At this late point in the conference, with a winning record and the postseason looming, Roe no longer had to worry about Alaska replacing him. But being assured of a paycheck until season’s end wasn’t enough for Roe, who was feeling the weight of the sacrifices he made this season. Foremost among them was rest, something most thirty-two-year-old athletes need in much greater quantities than Roe received. Including the Australian league, he had been playing for nine months straight, and Alaska’s playoff run would probably last another two months. Not long after this PBA stint was up, he was expected to report to Townsville, Australia, for another season. With Alaska, Roe was holding back his scoring for the sake of Cone’s triangle offense and to anchor the defense
. He was averaging about 20 points a game when he could easily norm 30. Money alone wasn’t enough to make the grueling schedule and his selfless output worthwhile. He already had a house, a BMW, motorcycles, and tailored suits at home in Seattle; his goal was something less tangible and more meaningful—a championship in an international league, something he’d never won before.
Other annoyances of life in Manila were also wearing on Roe. During practice, his friend and former teammate Jojo Lastimosa had made it his mission to correct Roe’s shooting form. Jojo, one of the best guards in PBA history, had the ruthless self-confidence of an all-time great. In his mind, no task, no matter how formidable, was beyond him. Roe was ten years into his pro career, and he’d succeeded at every level except the NBA. Yes, there were chinks in his game, but changing them now was pointless. Still, Roe played along with Jojo’s coaching, tucking his elbow in and shooting free throws under the coach’s guidance after practice. He didn’t intend to use Jojo’s suggestions in a real game, but he put up with them out of respect.
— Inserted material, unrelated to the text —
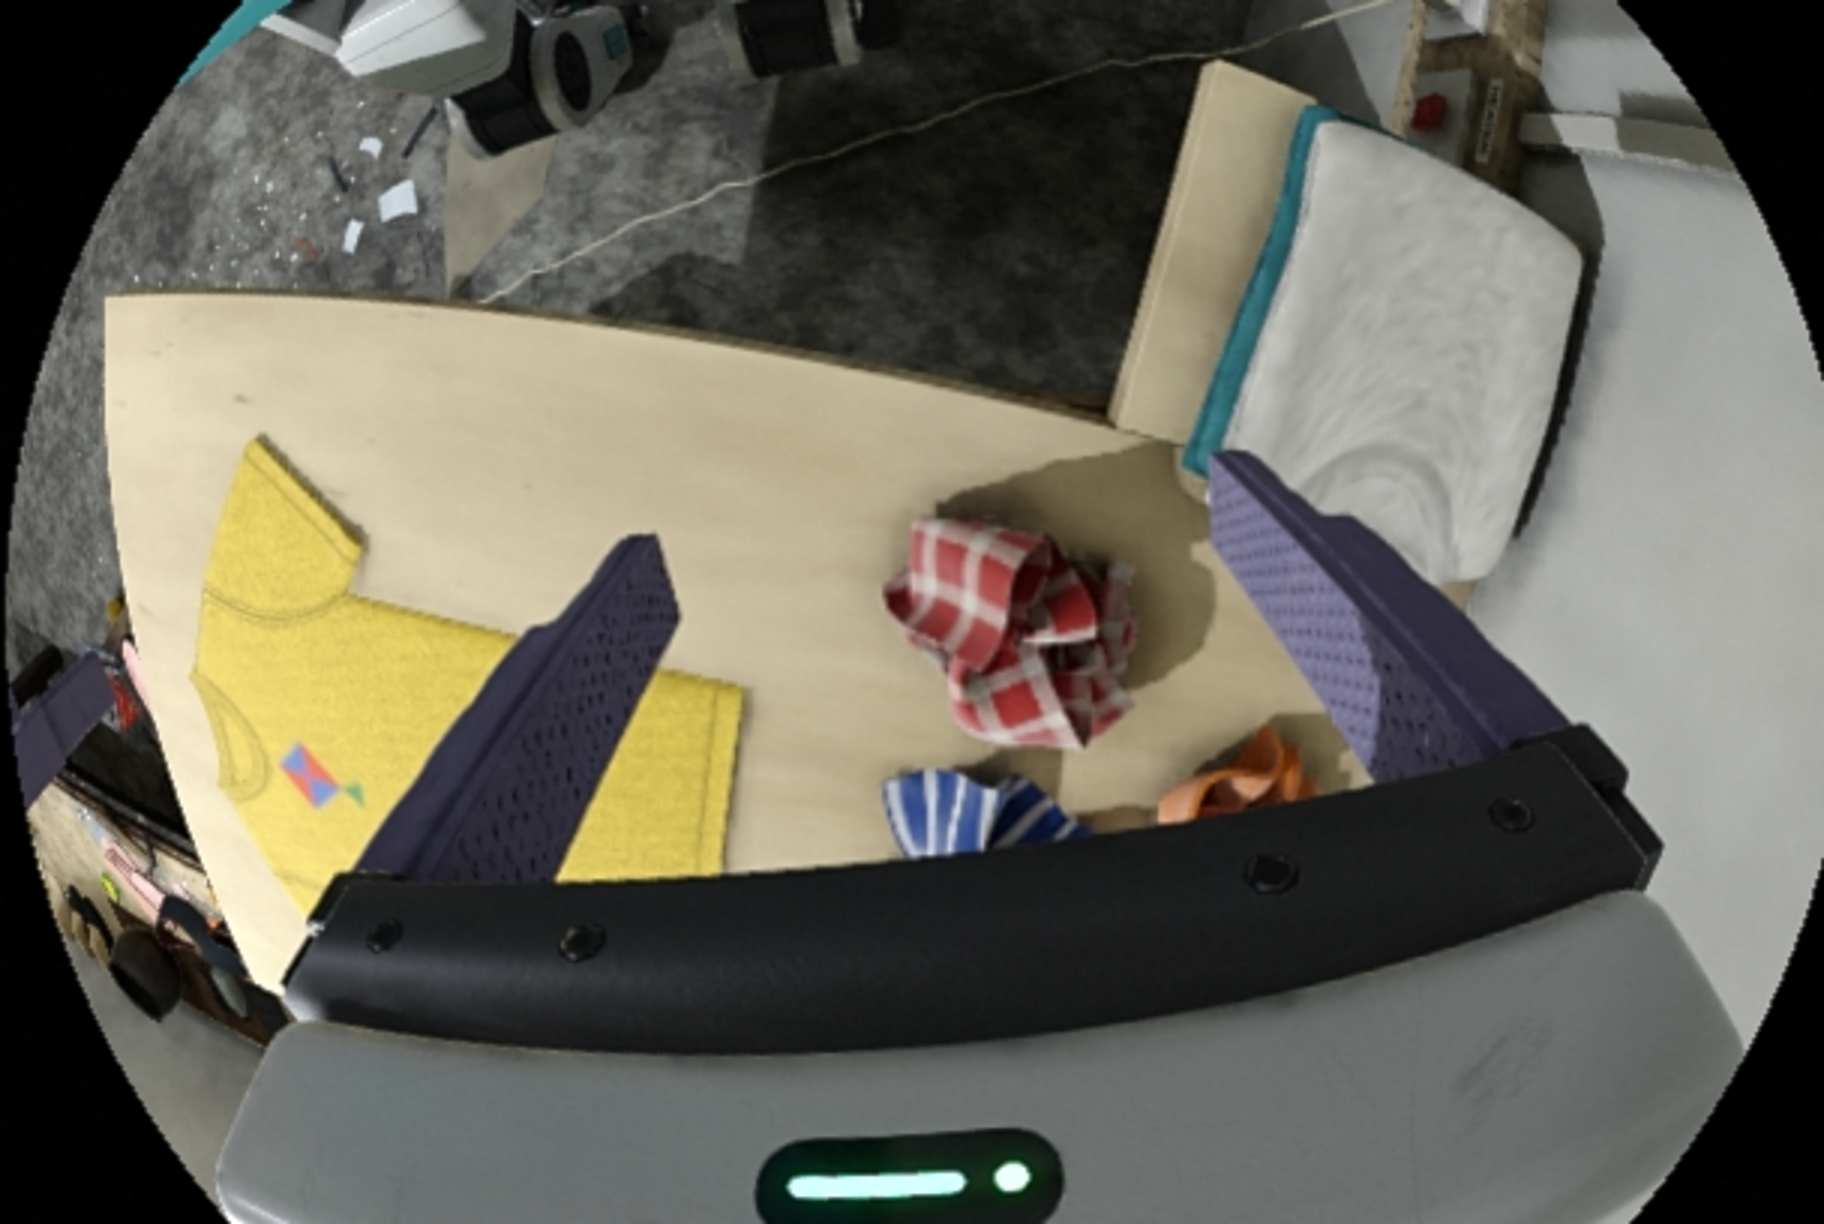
Roe’s relationship with his driver Neil had become strained. This was Neil’s first job chauffeuring a PBA import, and he was having a little too much fun. Neil happened to resemble PBA journeyman Joey Mente, so when he traveled with the team Neil pretended to be Mente and signed autographs as him.61 He enjoyed shooting around before practice, a perfectly acceptable pastime until he began wearing Roe’s discarded headbands and challenging reserve guard Rensy Bajar to embarrassing games of one-on-one. Neil’s transformation from humble employee to wannabe baller coincided with more serious transgressions. He acted as Roe’s de facto translator when they shopped in Metro Manila’s sprawling flea markets, talking vendors down from their asking prices. Sometimes, Roe noticed Neil telling shopkeepers to add extra DVDs to his tab. Later, in the car, Neil would slip the additional movies into his own bookbag. When Roe went to the mall for dinner or coffee and Neil noticed women eyeing the import, he would take it upon himself to ask if they wished to visit Roe’s apartment.